Northwestern safety Brian Peters intercepted Eddie McGee’s pass and sprinted to the forbidden east end zone at Wrigley Field. After he crossed the goal line, Peters got tackled by his teammate, linebacker Nate Williams.
Peters had planned to do something crazy if he scored a touchdown against Illinois in the first football game at Wrigley Field in 40 years. He told Williams he might celebrate by throwing the ball up and making a catch like an outfielder against the padded wall in right field. So Williams set out to save his team 15 yards.
“I would have done something stupid and probably got flagged for it,” said Peters, now a special-teams ace for the Texans.
NU players will get the chance to make more memories at Wrigley Field on Nov. 7, 2020, when the Wildcats host Wisconsin. Details of the game will be announced at 10 a.m. today during a news conference at Wrigley featuring NU coach Pat Fitzgerald, athletic director Jim Phillips and Cubs President Crane Kenney.
After that 2010 game, Phillips predicted more NU football at Wrigley Field – on one condition.
“We’d have to get the field, once and for all, in a position where there would be no question that it would be safe by all standards – risk management’s standards, engineers’ standards, the NCAA, all of that,” he said.

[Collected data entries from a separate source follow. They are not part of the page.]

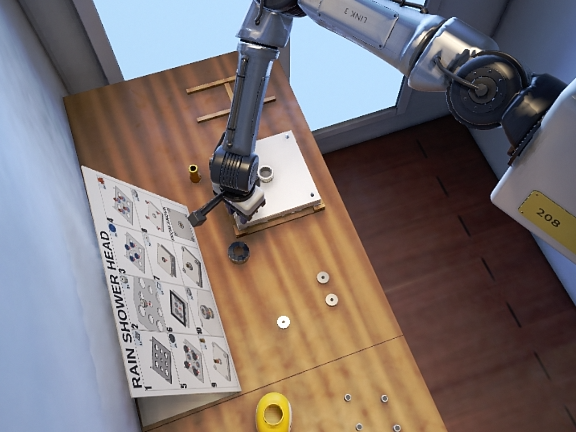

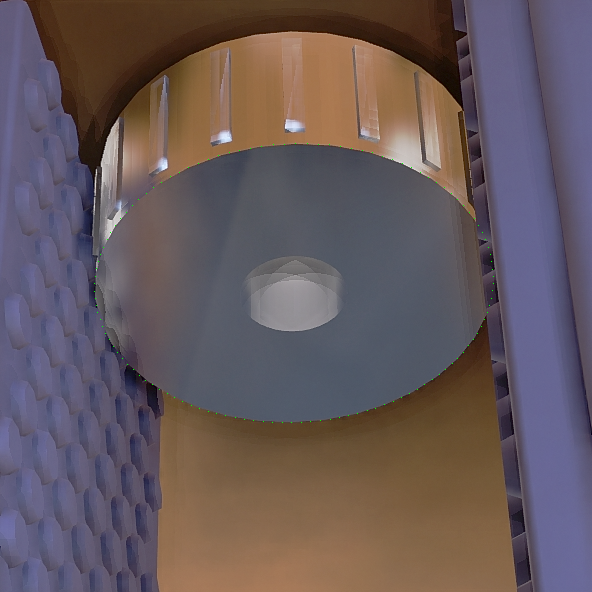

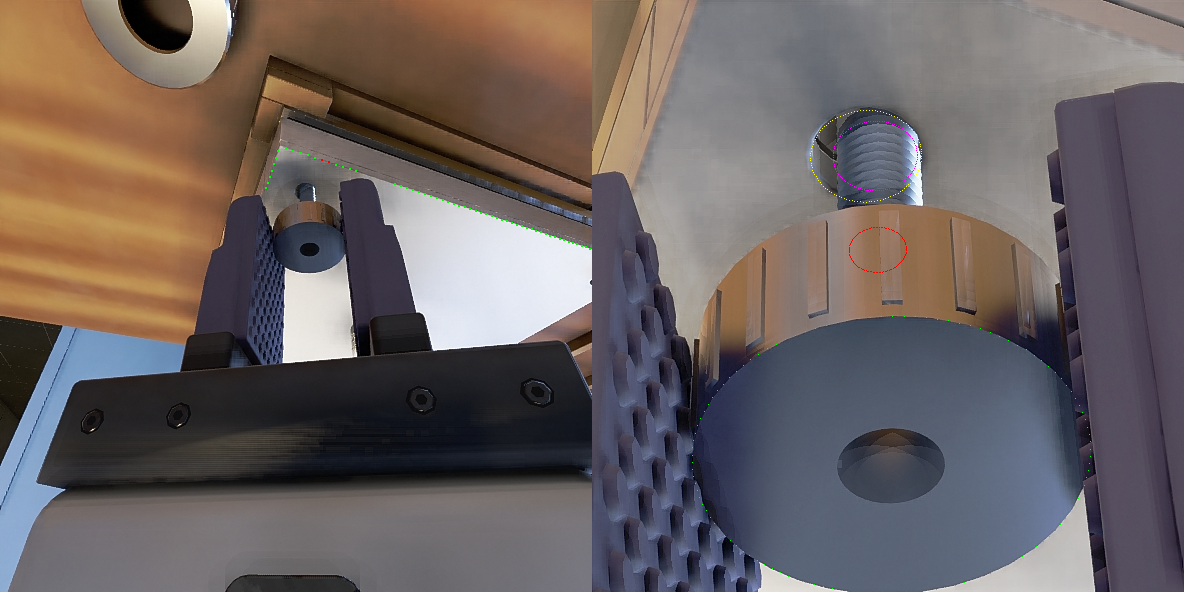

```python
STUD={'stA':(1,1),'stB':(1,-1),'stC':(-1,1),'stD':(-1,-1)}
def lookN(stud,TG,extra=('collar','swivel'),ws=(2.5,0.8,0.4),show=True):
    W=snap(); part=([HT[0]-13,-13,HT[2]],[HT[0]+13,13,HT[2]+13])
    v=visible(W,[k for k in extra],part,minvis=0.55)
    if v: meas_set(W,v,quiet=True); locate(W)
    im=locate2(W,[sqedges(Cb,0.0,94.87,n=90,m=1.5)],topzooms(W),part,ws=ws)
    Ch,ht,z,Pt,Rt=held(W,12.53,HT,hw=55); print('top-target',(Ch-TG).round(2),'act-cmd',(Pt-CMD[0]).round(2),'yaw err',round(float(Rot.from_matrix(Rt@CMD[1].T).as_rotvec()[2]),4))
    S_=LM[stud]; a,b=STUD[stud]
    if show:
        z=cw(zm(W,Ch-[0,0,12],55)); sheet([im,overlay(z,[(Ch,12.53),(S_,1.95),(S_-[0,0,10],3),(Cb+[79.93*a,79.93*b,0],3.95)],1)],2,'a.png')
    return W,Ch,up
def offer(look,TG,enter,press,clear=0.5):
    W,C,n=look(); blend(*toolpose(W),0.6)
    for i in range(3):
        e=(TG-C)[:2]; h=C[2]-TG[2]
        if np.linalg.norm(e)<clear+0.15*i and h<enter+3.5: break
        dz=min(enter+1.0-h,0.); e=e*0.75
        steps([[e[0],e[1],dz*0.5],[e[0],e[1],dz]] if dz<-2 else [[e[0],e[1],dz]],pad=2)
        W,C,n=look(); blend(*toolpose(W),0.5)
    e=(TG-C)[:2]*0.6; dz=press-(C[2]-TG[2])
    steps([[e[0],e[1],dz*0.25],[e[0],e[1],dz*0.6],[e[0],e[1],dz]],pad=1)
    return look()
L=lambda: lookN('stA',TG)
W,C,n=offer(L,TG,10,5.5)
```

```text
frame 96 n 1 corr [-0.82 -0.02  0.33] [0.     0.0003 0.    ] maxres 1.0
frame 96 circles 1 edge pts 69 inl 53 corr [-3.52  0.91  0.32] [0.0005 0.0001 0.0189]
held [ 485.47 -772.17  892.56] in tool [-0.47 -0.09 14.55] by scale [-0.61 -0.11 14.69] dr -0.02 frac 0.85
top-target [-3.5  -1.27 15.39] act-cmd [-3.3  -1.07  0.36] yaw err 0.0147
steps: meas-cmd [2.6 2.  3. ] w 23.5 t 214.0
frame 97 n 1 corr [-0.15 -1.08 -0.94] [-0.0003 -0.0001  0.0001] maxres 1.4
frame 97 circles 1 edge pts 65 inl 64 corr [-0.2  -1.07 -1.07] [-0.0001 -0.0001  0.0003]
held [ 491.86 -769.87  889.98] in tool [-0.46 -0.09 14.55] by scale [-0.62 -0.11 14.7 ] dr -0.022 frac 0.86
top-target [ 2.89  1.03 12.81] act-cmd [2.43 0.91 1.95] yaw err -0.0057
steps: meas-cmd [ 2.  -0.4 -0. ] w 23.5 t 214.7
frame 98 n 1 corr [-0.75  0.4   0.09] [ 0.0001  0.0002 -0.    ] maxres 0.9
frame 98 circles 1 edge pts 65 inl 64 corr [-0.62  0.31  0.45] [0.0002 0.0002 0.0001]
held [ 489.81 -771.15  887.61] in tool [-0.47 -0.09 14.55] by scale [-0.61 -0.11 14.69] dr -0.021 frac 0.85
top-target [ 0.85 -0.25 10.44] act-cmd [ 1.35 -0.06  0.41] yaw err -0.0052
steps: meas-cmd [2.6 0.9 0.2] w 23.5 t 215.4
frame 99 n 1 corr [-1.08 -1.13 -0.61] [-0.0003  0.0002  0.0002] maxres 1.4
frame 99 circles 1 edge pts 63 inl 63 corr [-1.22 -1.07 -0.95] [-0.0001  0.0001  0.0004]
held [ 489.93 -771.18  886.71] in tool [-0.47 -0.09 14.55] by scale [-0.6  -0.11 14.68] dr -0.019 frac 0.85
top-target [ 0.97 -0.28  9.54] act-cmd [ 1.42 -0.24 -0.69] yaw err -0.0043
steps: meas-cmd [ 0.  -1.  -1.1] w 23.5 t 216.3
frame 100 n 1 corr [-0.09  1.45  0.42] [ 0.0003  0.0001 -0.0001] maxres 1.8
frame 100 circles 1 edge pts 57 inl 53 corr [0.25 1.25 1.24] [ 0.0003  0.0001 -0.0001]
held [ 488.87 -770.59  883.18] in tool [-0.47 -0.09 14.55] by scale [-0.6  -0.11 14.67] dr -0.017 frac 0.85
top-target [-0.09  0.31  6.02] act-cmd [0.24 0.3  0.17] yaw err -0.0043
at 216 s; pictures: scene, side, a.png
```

The latest Wrigley redo, with removable seats down the third-base line, allows for a full field. That will also please the bowl organizers who are working to establish an annual postseason game at Wrigley Field involving a Big Ten representative.
Peters said the “one-direction thing was bananas” in the 48-27 loss to Illinois and the locker rooms were hardly equipped for football, requiring some players to change in hallways.

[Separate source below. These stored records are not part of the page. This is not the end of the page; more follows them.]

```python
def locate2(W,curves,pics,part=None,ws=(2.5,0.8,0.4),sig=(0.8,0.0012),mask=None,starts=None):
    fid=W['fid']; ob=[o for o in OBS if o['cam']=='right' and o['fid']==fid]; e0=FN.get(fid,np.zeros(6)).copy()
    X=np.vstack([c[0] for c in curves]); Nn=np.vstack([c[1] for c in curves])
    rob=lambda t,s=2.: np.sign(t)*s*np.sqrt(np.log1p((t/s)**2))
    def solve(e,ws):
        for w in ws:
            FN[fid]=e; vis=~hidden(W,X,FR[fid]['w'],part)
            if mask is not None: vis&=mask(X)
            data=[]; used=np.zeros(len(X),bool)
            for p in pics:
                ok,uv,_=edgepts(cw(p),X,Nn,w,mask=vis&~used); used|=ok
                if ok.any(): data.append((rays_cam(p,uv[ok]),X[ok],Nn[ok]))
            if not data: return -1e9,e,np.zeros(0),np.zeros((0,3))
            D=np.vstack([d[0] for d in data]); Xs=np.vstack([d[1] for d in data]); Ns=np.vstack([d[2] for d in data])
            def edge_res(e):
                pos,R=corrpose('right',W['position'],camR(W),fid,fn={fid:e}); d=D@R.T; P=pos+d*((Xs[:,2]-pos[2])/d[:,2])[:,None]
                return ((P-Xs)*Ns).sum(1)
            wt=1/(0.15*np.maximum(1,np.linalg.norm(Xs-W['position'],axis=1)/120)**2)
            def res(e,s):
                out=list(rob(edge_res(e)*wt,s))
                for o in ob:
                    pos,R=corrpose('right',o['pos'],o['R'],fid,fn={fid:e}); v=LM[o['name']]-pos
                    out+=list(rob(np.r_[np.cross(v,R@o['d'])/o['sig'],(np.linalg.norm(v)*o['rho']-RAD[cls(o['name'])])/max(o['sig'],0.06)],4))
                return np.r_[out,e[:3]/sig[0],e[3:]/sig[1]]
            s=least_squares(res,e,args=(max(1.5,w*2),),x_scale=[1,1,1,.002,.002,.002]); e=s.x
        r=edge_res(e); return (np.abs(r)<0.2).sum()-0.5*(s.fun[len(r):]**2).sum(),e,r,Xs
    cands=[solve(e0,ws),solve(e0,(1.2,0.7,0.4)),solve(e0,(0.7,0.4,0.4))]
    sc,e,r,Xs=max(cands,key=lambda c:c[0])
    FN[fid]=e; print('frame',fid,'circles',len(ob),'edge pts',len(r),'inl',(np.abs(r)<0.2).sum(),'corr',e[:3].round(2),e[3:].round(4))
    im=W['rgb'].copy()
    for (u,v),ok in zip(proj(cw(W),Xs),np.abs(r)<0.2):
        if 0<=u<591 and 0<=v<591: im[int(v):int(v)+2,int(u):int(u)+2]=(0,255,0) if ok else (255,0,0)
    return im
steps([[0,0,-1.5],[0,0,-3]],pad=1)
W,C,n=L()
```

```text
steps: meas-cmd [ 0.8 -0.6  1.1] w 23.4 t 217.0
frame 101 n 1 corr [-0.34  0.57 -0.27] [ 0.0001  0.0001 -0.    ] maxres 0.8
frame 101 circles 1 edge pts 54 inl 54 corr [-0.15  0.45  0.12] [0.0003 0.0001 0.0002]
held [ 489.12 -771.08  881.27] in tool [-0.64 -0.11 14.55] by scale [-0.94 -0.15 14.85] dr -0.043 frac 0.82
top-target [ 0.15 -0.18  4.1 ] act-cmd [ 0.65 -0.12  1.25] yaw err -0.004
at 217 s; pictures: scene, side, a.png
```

“But the experience trumped the real estate [issues],” he said.
And what will a return mean to NU football?
“A lot,” Peters said. “We have branded ourselves as Chicago’s Big Ten team. Chicago belongs to us. The Cubs embody that same spirit.”
Quarterback Dan Persa tore an Achilles tendon the Saturday before the NU-Illinois game, so he was left to hobble around Wrigley Field on crutches while backup Evan Watkins stumbled.
“In college I was kind of oblivious to a lot going on around me,” Persa said, “but there was a really cool buzz around it going into that year. The game sold out in like a second. The fans there said they were running into people they hadn’t seen in 40 years.”
Persa, who contributes on WGN-AM 720’s NU football broadcasts, called the Wildcats’ return to Wrigley “huge.”
“You want to be able to tell recruits that you’ll get tons of exposure and play in the biggest games and best arenas,” he said. “And with Chicago being a pro-heavy town, everyone is clamoring to steal some of the limelight away from the Bears and Cubs and whoever.”